20/03/2026
NOTA DE OPINIÓN:
En Argentina, cada litro de combustible que cargamos tiene un componente poco discutido pero determinante: entre el 35% y el 45% del precio final son impuestos.
Esto incluye el Impuesto a los Combustibles Líquidos, el impuesto al CO₂, el IVA, Ingresos Brutos provinciales y, en algunos casos, tasas municipales. Es decir, casi la mitad del precio no responde al costo del petróleo, sino a decisiones internas.
Pero el problema hoy no es solo local. El contexto internacional cambió drásticamente.
La escalada del conflicto en Medio Oriente —con enfrentamientos que involucran a Israel, Estados Unidos e Irán— ya está impactando de lleno en el mercado energético global. El precio del petróleo se disparó con fuerza, superando los 100 dólares por barril y con subas que, en pocas semanas, alcanzan hasta un 40% o más.
Incluso hay advertencias de que, si el conflicto se profundiza o se interrumpe el tránsito por el Estrecho de Ormuz (clave para el suministro mundial), el barril podría escalar a niveles extremos.
¿Y qué significa esto para Argentina?
Que el precio base del combustible —el costo internacional— ya está subiendo.
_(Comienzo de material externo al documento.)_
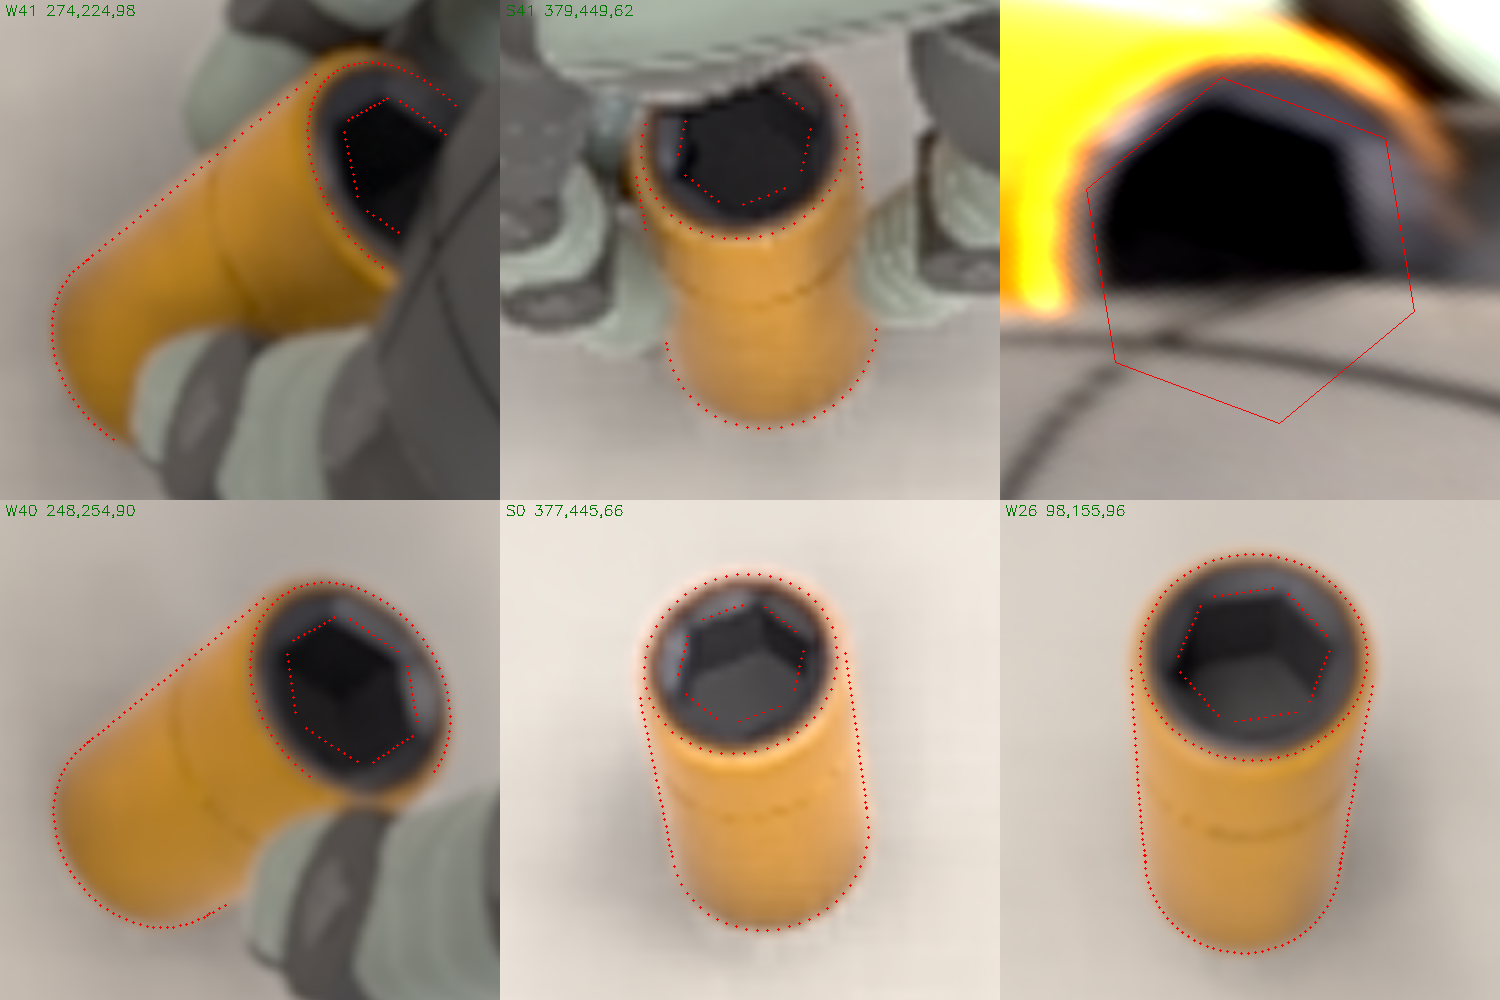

Y sobre ese aumento, nuestro sistema impositivo agrega una presión adicional que amplifica el impacto en el surtidor.
Es decir: cuando el mundo empuja el precio hacia arriba, Argentina lo multiplica.
El resultado es previsible:
1- Aumenta el costo del transporte.
2- Se encarece la logística.
3- Se presiona la inflación.
4- Se deteriora el poder adquisitivo.
En este contexto extraordinario, sostener una carga impositiva cercana al 45% sobre un insumo estratégico deja de ser solo una cuestión fiscal: pasa a ser un problema económico estructural.
Por eso, sería razonable que el presidente Javier Milei incorpore de manera urgente en su agenda la revisión de estos gravámenes.
No se trata de una discusión ideológica, sino de contexto y oportunidad.
Muchos países, frente a crisis energéticas, han reducido impuestos a los combustibles para amortiguar el impacto en la economía real. Argentina hoy enfrenta una situación similar, pero con una presión impositiva mucho más elevada.
Si el precio internacional del petróleo se dispara por factores externos que no controlamos, lo mínimo que sí podemos discutir es lo que depende de nosotros.
La pregunta es simple: ¿vamos a trasladar todo el impacto al consumidor, o vamos a usar la política económica para amortiguarlo?
Porque en este escenario, no hacer nada también es una decisión.